Он был прост. Он не лгал и не вилял. Он был немного пьян и здорово сражен горем.

– Дай, – он опять просил мой белый халат. – Дай…

Я молчал.

– Дай…

– Бог подаст.

Я вышел и на углу больничного здания вытащил из водосточной трубы плащ и беретку. Плащ надел прямо на халат. Мимо шла женщина. Смотрела, как я отряхиваюсь.

Я шел не разбирая дороги.

Район был незнакомый. Дом, и еще дом, и снова дом. Я видел Гальку – она лежала на каталке с белым как мел и грубым лицом. Баба. И закрытые глаза. Узенькие щели синевы под веками.

Не хнычь, говорил я себе. Это любовь. Это и есть любовь. Поэтому у тебя и руки трясутся, и в глазах поэтому. Вот именно. Живи и тихо-тихо жди. А если не хватает терпения, можешь пойти на Крымский мост и прыгнуть вниз.

* * *

В некоторых своих деталях жизнь стала однообразной. Утром – базар, потом – больница. Икру и красную рыбу я доставал в ресторане. Забегал туда на пять минут. Ну, на десять. Официант не желал отпускать оптом. Так и приходилось – соскребать икру с бутербродов, а рыбу брать порезанную ломтями.

– Видишь, как приходится выкручиваться, – корил я официанта, сгребая икру ножом.

– Ничего не знаю. Не положено.

Я с ним не спорил – я сгребал. Деньги нужны. И тогда все будет положено и уложено. И завернуто. Деньги – а вот денег-то у меня мало.

А к вечеру я вдруг встретил Игоря Петрова.

– Привет! – заорал симпатичный коми.
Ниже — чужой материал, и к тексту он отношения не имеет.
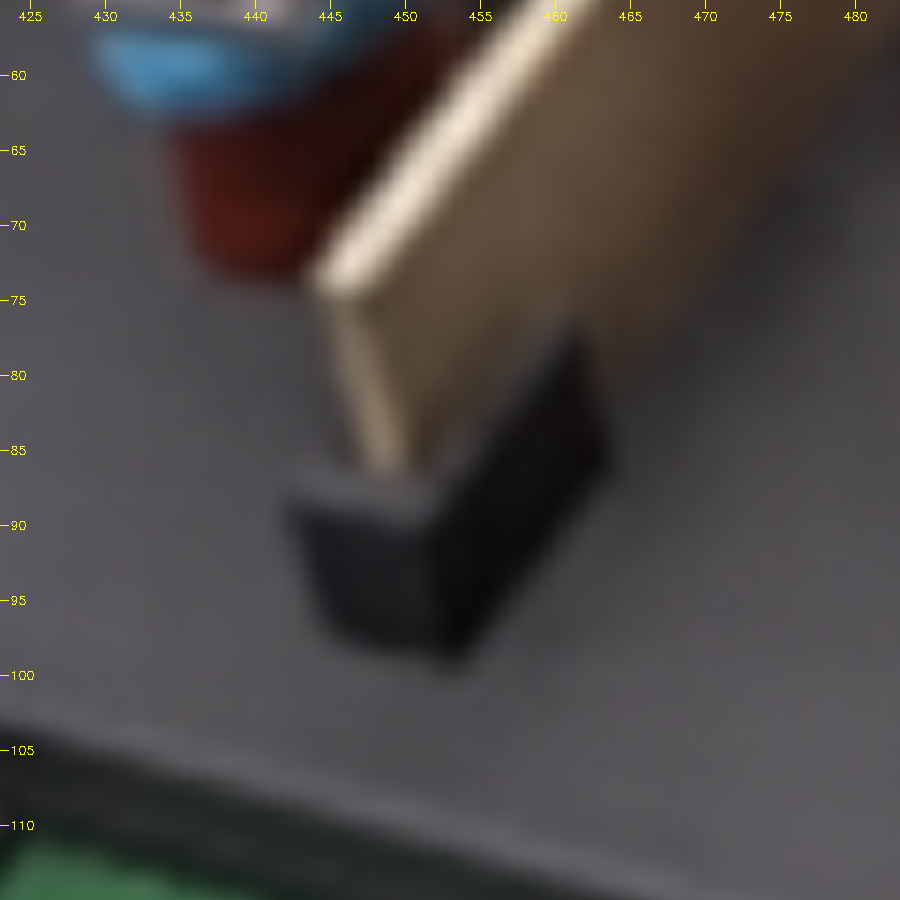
На нас оглядывались. А он шумел и совал мне какие-то листы. – Я здорово продвинулся. Станок будет чудо!

– Пошел ты со своим вонючим станком! (У меня и так голова болела.)

– Но ты хоть глянь, что я сделал.

– И не подумаю.

Мало того – я еще поперся к нему домой. И мы болтали до глубокой ночи. А за стенкой без конца жаловался сам себе на жизнь непросыхавший.
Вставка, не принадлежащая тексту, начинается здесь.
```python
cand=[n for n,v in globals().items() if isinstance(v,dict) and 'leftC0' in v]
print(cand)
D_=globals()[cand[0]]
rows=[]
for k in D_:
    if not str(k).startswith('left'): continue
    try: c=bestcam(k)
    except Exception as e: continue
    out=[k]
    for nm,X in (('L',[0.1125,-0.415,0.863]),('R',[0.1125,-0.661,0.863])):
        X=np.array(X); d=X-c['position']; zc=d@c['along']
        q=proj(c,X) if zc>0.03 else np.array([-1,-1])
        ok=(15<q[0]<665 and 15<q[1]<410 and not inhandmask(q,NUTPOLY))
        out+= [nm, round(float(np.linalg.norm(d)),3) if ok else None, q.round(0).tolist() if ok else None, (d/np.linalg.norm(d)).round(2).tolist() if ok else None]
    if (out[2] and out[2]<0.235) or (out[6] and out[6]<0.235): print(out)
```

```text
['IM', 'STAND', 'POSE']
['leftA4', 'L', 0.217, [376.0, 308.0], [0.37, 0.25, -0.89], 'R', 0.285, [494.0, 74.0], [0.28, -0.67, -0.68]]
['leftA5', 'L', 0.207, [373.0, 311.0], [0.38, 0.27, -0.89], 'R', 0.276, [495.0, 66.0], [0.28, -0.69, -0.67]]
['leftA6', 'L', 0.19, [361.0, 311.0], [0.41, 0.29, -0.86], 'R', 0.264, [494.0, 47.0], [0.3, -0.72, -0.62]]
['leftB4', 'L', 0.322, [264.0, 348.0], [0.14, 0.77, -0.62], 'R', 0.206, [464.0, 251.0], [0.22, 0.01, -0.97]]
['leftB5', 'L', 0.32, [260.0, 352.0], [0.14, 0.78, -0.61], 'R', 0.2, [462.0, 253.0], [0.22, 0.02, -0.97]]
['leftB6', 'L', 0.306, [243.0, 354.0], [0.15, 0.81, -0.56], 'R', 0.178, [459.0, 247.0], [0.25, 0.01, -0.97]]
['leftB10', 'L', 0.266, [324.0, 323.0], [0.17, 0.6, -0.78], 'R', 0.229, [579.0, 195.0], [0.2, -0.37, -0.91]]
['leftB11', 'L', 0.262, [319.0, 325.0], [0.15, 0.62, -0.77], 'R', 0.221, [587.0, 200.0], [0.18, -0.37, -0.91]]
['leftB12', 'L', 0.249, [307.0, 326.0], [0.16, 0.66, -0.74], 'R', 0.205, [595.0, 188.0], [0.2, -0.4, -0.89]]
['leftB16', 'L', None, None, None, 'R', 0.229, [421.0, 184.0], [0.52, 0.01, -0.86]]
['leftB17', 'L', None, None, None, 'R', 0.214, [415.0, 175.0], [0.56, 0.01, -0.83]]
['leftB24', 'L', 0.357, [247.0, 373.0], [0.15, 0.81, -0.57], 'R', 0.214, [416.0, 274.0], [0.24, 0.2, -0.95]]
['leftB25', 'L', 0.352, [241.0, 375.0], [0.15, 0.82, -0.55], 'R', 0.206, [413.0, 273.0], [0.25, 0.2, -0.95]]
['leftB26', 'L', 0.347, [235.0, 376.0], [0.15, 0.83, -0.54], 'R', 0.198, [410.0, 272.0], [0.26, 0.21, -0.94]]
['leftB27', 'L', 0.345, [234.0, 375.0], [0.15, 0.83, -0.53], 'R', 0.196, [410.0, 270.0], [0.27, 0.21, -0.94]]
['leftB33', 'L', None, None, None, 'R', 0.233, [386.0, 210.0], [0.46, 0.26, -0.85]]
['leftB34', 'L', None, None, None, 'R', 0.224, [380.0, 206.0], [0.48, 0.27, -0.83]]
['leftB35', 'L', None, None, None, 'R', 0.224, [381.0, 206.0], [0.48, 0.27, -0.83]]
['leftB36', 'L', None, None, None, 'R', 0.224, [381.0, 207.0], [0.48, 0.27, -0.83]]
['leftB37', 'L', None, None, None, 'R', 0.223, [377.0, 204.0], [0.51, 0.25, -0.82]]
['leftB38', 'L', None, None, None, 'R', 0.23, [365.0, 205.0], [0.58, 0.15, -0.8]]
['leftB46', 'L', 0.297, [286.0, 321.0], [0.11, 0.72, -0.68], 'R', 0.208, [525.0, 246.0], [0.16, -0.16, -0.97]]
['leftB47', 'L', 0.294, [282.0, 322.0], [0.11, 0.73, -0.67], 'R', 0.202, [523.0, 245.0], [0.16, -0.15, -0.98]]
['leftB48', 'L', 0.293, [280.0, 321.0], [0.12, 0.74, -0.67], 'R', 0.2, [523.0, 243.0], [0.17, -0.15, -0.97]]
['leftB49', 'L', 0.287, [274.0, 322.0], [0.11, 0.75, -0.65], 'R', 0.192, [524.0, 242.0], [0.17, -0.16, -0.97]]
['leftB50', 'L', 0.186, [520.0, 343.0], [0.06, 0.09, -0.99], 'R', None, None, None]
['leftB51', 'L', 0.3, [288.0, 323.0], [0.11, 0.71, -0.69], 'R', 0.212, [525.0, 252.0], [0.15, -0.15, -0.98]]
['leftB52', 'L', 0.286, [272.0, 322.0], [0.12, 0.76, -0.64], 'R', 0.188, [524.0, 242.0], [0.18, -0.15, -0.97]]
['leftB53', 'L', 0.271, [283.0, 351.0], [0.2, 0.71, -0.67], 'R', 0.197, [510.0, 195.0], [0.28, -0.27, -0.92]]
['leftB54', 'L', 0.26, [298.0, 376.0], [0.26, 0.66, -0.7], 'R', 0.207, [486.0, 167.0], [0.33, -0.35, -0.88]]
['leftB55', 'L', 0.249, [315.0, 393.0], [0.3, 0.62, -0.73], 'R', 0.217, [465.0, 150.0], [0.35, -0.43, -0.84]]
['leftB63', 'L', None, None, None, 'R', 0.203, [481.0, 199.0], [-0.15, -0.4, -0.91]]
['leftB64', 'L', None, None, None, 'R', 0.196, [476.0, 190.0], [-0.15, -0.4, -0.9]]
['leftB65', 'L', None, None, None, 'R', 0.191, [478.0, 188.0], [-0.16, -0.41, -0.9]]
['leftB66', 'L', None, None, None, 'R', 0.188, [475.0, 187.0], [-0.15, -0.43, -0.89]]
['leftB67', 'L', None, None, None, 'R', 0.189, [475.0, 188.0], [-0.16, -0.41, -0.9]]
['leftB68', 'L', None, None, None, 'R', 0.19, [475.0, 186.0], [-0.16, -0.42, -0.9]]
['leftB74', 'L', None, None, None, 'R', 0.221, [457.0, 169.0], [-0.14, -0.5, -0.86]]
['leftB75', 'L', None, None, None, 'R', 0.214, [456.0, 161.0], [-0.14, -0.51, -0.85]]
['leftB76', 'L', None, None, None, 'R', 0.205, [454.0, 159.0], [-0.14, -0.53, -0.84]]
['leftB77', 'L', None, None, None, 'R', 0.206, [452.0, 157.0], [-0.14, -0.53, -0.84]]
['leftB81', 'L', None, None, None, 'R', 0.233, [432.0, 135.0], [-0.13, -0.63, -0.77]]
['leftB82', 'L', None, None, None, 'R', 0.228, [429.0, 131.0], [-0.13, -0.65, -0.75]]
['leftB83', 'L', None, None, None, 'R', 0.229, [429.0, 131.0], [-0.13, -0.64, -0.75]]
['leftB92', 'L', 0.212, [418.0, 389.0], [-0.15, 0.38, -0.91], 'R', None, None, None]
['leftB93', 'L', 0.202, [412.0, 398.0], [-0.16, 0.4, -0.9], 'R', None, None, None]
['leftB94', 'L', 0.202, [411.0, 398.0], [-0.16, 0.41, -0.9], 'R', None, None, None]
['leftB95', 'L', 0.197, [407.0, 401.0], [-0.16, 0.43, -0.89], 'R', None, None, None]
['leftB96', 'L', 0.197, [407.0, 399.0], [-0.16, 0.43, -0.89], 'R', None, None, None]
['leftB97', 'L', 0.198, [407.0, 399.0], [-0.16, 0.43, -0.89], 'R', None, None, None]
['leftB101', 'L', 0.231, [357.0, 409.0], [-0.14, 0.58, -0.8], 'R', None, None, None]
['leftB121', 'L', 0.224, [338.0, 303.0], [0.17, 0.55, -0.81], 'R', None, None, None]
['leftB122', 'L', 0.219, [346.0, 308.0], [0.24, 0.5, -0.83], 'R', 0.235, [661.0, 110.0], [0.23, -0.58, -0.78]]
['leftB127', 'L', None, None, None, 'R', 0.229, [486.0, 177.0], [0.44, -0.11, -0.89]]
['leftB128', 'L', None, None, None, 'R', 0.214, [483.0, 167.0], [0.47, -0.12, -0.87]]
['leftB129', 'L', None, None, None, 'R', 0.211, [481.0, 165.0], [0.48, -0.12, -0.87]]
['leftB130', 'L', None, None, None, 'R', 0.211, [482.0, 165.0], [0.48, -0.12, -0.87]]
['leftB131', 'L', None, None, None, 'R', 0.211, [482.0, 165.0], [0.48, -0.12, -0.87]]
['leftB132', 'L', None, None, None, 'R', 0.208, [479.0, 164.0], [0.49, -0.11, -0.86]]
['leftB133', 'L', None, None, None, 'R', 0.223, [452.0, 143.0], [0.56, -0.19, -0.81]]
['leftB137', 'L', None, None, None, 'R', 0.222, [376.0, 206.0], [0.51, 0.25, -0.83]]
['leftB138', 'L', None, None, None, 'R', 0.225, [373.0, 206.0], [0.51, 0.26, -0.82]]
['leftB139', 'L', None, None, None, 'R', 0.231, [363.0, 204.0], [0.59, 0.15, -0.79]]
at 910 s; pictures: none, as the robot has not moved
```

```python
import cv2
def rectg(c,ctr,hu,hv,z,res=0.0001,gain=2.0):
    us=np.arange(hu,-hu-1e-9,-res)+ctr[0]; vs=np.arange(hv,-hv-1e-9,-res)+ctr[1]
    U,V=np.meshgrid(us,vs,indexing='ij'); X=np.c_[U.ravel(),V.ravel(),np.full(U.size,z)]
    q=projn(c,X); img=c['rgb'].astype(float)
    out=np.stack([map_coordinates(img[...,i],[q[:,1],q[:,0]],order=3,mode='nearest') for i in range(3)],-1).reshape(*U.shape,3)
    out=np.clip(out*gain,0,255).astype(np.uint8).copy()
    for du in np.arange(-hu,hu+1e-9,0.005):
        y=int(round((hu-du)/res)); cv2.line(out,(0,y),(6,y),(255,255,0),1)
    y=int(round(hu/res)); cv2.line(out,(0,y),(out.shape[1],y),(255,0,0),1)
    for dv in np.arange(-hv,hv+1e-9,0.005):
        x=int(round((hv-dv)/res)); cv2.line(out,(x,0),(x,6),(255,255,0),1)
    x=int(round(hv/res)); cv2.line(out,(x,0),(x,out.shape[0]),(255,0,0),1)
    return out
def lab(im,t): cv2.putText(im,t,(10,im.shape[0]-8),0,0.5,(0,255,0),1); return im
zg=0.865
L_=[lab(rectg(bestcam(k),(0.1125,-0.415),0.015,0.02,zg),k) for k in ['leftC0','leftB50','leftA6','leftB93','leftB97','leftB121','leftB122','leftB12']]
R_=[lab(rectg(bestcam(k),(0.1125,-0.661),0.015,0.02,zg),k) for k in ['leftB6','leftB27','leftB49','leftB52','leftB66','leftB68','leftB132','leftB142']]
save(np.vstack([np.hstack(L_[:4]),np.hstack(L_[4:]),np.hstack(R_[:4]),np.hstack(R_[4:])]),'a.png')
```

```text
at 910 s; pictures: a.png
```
– Вы прекрасно сработались, – иронизировала Вика Журавлева.

Она была тут как тут – вдруг появилась ближе к ночи. Она жарила нам яичницу и держалась полноправной хозяйкой. Она не смущалась меня ничуть. Держалась спокойно. А если б я заикнулся о кой-каких ее студенческих похождениях, она просто проломила бы мне голову сковородкой. Уважаю таких. Женщина. Она накормила нас отменным ужином, а в два ночи, когда мы уже явно засиделись, выставила меня вон.

Мне до тоски зеленой не хотелось тащиться куда-то в ночь. Не хотелось быть в одиночестве.

– Знаешь, я, пожалуй, переночую у вас, – сказал я.

– Нет-нет, – сказала Вика.

– А что такого? Я постелю на полу. Я неприхотлив.

– Зато я прихотлива.

И она выразительно посмотрела на меня. Не желала спать втроем в одной комнате. Ее серые глаза были как сталь. Как закаленная сталь. Я сделал вид, что не понял. Я как раз бросил свой плащишко на пол. Вот, дескать, и постель. Она подняла плащ, встряхнула и надела мне на плечи. Уважаю таких.

* * *

Я шел ночными улицами, и на душе была какая-то собачья тоска. Ни фонари ночные не трогали. Ни небо. Ни высокие дома. Я шел выжатый как лимон. И никому не нужный.

Ну-ну, говорил я себе. Это на тебя не похоже.